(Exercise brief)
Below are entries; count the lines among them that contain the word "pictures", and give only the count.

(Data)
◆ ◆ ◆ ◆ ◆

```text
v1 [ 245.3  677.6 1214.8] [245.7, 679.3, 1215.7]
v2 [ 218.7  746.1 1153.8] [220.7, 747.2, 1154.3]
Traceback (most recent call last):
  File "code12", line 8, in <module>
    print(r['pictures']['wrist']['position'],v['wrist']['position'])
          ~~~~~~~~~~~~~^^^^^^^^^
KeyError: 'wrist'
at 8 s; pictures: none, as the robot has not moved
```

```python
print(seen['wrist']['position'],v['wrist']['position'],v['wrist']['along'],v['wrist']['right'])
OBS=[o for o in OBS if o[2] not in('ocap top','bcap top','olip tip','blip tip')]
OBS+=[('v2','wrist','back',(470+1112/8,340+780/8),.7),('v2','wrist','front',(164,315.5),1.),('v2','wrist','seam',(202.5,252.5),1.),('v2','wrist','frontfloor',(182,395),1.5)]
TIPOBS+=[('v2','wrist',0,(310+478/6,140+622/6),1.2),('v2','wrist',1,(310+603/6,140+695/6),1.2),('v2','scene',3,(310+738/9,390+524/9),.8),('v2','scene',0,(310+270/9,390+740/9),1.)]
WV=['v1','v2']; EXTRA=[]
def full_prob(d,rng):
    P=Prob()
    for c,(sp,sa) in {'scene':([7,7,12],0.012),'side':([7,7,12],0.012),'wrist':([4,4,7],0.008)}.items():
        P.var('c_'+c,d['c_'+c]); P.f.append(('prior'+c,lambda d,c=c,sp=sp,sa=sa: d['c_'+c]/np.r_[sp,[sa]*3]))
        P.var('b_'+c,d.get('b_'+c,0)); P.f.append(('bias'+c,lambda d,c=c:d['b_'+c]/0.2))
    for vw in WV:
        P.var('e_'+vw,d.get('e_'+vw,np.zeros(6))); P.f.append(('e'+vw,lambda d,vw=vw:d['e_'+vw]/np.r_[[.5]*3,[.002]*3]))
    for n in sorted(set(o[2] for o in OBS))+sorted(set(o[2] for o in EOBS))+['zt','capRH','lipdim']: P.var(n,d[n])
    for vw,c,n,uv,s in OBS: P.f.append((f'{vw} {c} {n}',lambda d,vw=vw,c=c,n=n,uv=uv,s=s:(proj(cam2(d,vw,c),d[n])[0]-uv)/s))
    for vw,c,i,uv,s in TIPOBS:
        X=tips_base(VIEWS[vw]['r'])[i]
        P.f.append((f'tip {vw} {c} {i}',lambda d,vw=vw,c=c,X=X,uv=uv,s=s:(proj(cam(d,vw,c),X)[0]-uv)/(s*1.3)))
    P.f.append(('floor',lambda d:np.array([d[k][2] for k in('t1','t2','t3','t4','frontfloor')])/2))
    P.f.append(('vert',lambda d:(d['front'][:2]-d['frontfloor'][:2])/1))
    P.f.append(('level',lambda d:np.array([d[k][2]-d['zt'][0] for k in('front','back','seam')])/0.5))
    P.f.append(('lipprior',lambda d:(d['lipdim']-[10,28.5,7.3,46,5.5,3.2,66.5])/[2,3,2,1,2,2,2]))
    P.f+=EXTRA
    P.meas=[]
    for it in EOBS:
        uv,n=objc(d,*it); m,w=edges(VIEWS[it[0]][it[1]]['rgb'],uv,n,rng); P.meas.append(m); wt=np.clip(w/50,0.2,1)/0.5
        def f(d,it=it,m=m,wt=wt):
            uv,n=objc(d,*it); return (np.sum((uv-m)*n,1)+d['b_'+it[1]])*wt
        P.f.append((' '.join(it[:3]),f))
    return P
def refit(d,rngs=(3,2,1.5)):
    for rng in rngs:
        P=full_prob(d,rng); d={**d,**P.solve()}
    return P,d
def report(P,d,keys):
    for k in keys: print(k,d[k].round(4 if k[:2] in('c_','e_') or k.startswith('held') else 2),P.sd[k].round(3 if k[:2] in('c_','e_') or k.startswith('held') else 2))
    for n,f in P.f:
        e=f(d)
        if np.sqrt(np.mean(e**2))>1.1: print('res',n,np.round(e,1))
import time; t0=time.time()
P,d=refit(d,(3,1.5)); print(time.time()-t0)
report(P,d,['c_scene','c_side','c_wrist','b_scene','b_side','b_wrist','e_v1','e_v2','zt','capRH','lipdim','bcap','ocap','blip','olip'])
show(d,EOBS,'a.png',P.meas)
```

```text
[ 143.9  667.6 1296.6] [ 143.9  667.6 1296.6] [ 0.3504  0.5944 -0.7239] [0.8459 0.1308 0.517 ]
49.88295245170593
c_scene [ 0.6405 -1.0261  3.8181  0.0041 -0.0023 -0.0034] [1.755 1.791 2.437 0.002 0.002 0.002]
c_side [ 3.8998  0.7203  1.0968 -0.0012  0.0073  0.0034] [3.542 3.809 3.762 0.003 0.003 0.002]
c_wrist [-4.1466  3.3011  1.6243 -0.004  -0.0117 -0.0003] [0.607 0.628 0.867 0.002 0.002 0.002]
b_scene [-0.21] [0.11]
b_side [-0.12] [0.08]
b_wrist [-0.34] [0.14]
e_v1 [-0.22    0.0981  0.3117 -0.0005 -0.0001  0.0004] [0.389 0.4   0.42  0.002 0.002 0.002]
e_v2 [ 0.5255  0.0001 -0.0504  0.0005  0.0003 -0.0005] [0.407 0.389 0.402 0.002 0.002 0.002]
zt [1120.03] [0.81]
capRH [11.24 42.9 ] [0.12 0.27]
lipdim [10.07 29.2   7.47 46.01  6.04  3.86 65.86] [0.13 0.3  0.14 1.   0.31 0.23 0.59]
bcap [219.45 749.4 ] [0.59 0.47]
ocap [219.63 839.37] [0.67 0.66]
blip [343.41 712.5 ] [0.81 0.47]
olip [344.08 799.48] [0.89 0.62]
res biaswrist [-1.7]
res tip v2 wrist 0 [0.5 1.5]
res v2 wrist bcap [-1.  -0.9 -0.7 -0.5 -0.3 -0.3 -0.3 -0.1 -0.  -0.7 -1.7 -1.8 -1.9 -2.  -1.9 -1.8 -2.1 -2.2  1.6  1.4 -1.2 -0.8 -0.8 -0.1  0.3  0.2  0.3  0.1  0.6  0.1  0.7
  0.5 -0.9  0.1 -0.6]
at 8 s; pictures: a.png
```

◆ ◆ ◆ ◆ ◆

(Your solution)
3